Anna Letitia Barbauld: Selected Poetry and Prose

First literary successes and marriage

In 1773, Barbauld brought out her first book of poems, after her friends had praised them and convinced her to publish them.[21] The collection, entitled simply Poems, went through four editions in a single year and surprised Barbauld by its success.[21] Barbauld became a respected literary figure in England on the reputation of Poems alone. In the same year, she and her brother, John Aikin, jointly published Miscellaneous Pieces in Prose, which was also well received. The essays in it (most of which were by Barbauld) were favourably compared to those of Samuel Johnson.[22]

In May 1774, despite some "misgivings", Barbauld married Rochemont Barbauld (1749–1808), the grandson of a French Huguenot and a former pupil at Warrington. According to Barbauld's niece, Lucy Aikin:

[H]er attachment to Mr. Barbauld was the illusion of a romantic fancy – not of a tender heart. Had her true affections been early called forth by a more genial home atmosphere, she would never have allowed herself to be caught by crazy demonstrations of amorous rapture, set off with theatrical French manners, or have conceived of such exaggerated passion as a safe foundation on which to raise the sober structure of domestic happiness. My father ascribed that ill-starred union in great part to the baleful influence of [Jean-Jacques Rousseau's] 'Nouvelle Heloise', Mr. B. impersonating St. Preux. [Barbauld] was informed by a true friend that he had experienced one attack of insanity, and was urged to break off the engagement on that account. – "Then", answered she, "if I were now to disappoint him, he would certainly go mad". To this there could be no reply; and with a kind of desperate generosity she rushed upon her melancholy destiny.[23]

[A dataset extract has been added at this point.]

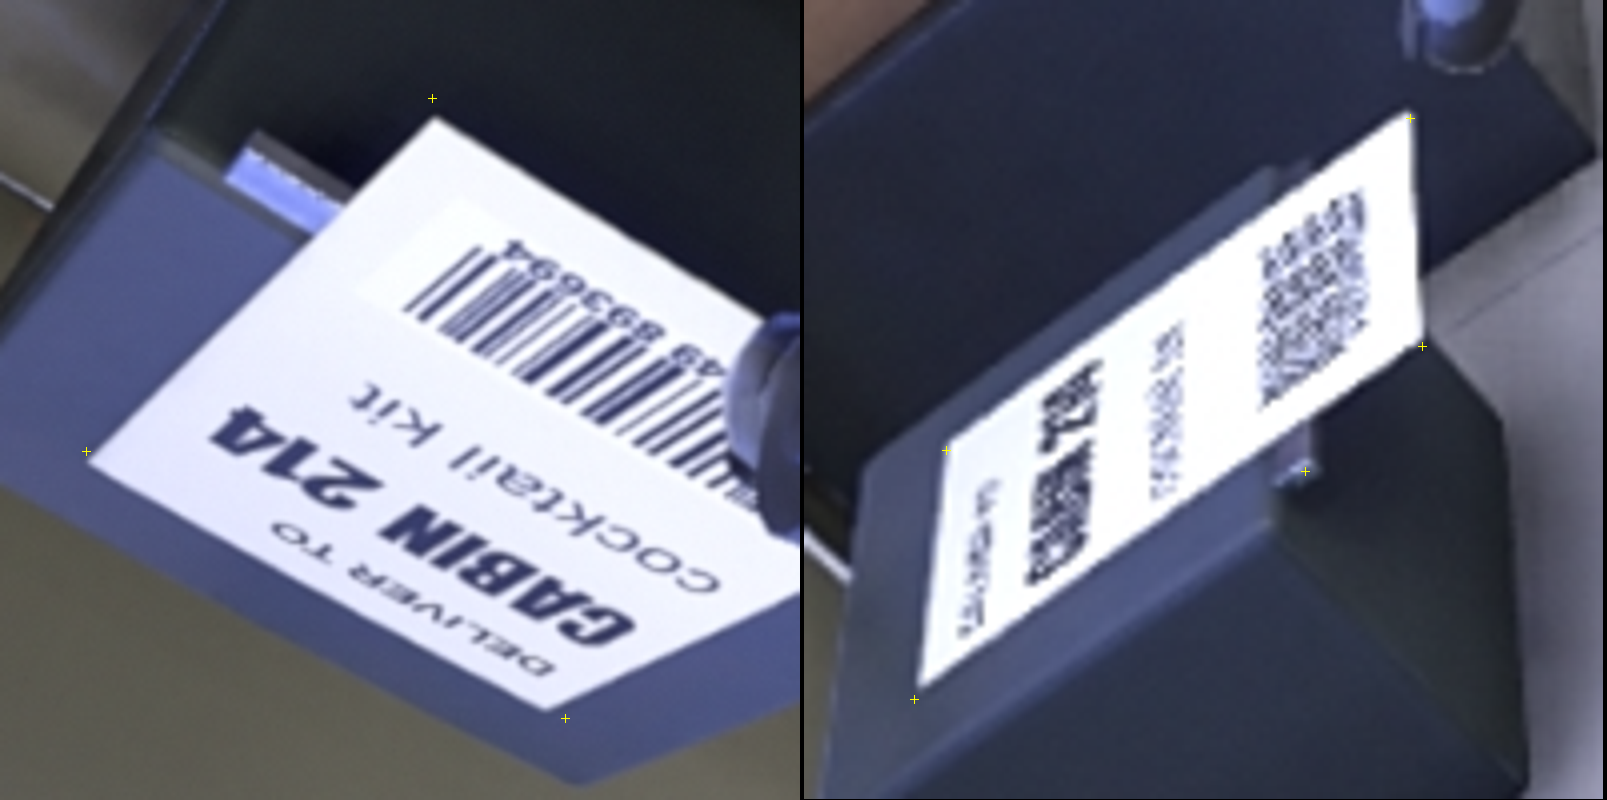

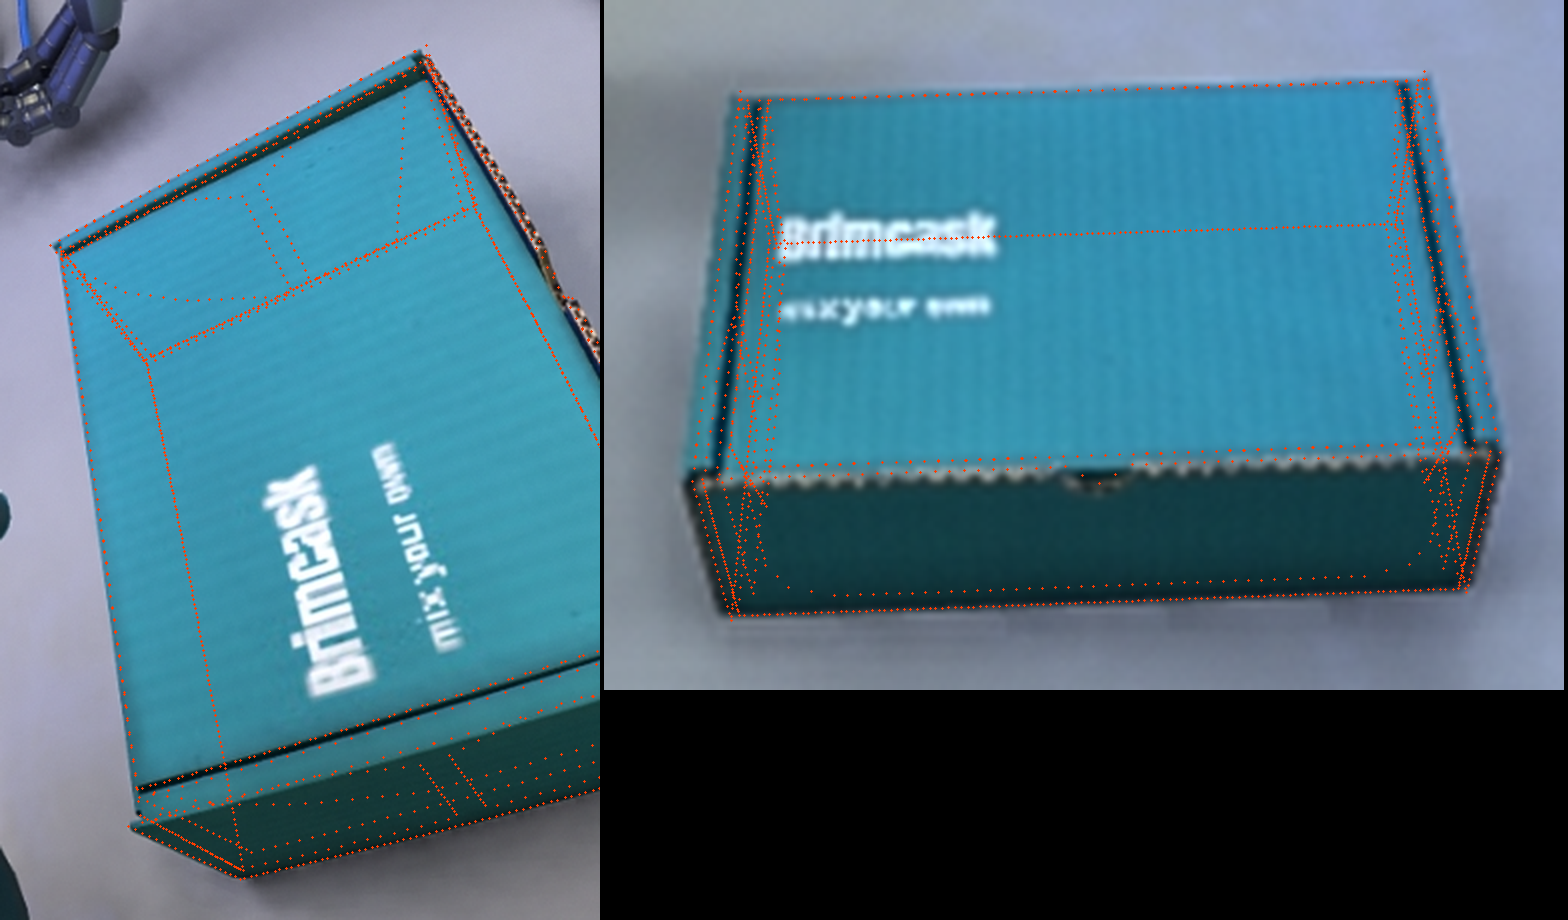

After the wedding, the couple moved to Suffolk, near where Rochemont had been offered a congregation and a school for boys.[24] Barbauld took this time and rewrote some of the Psalms, a common pastime in the 18th century, publishing them as Devotional Pieces Compiled from the Psalms and the Book of Job. Attached to this work is her essay "Thoughts on the Devotional Taste, on Sects and on Establishments", which explains her theory of religious feeling and the problems inherent in institutionalising religion.

It seems that Barbauld and her husband were concerned that they would never have a child of their own, and in 1775, after only a year of marriage, Barbauld suggested to her brother that they adopt one of his children:

I am sensible it is not a small thing we ask; nor can it be easy for a parent to part with a child. This I would say, from a number, one may more easily be spared. Though it makes a very material difference in happiness whether a person has children or no children, it makes, I apprehend, little or none whether he has three, or four; five, or six; because four or five are enow [sic] to exercise all his whole stock of care and affection. We should gain, but you would not lose.[25]

After a time, her brother conceded and the couple adopted Charles. It was for him that Barbauld wrote her most famous books: Lessons for Children (1778–79) and Hymns in Prose for Children (1781).[26] He studied surgery in Norwich under the tutelage of Philip Meadows Martineau, the son of Barbauld's friend Sarah Martineau whose granddaughter, Harriet Martineau, recalled that as a child, Barbauld, a "comely elderly lady", had visited the Martineau family home.[27][28]